Ooooh, sind die nicht lieb? Der Hammer ist, dass man die Messer zwischen 8 und 15 Euro bekommt. Stellt euch das mal vor, alle vier Teile zusammen kosten gerade mal knapp 50 Euro. Normalerweise zahlt man für ein einzelnes vernünftiges Messer das 2 bis 5fache. Klar, das Aussehen ist natürlich Geschmackssache. Musste mich auch erst daran gewöhnen, aber inzwischen gefallen sie mir richtig gut.

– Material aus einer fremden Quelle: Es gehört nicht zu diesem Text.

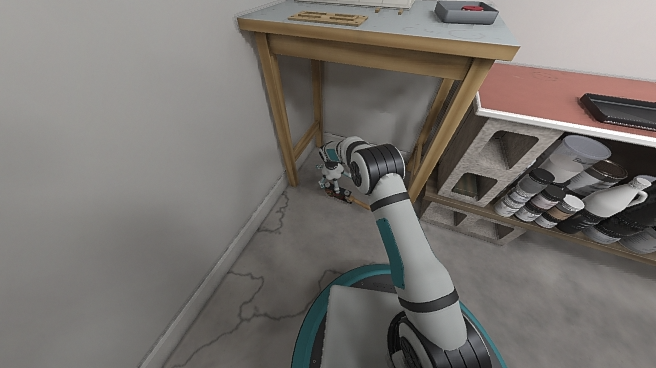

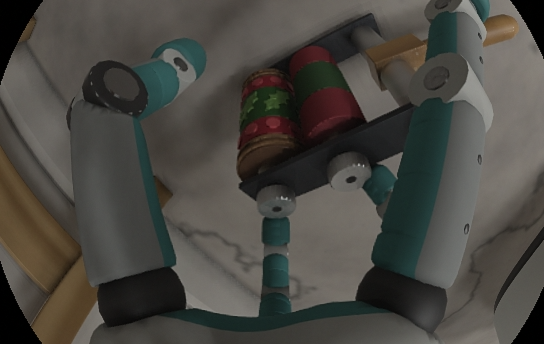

Es sind einfach schöne robuste Gebrauchsmesser, die man intensiv nutzen kann und bei denen es kein Weltuntergang ist, sollten sie beschädigt oder verloren werden.

Nur der Form halber: Wir benutzen unsere Messer outdoor als Werkzeug für die unterschiedlichsten Zwecke. Grundsätzlich handelt es sich dabei um einen adäquaten Grund wodurch die Klingenlänge keine Rolle spielen sollte. Aber unsere hier betrachteten Moras sind unabhängig davon im grünen Bereich, da sie mit ihren Klingenlängen deutlich unter der 12 cm Grenze liegen und deshalb nicht unter das Trageverbot fallen. Für die meisten Einsatzzwecke  outdoor ist einer kürzere Klinge sowieso sinnvoller, da sich so deutliche Vorteile beim Handling ergeben. Nur für Hau- und Hackarbeiten sind die recht kurzen und sehr leichten Messer weniger geeignet. Dafür beeindrucken die Moras durch ihren speziellen Schliff mit einer grandiosen Schärfe und lassen sich auch relativ leicht wieder nachschärfen.

Zusammenfassung: Die Moras sind für mich tolle Gebrauchsmesser mit denen sich sehr gut arbeiten lässt. Sie sind robust, sehr scharf, haben ein unglaubliches Preis-Leistungsverhältnis und sind extrem leicht. Damit haben sie auf jeden Fall einen festen Platz in meinem Equipment, entweder als Hauptmesser oder als Back-up.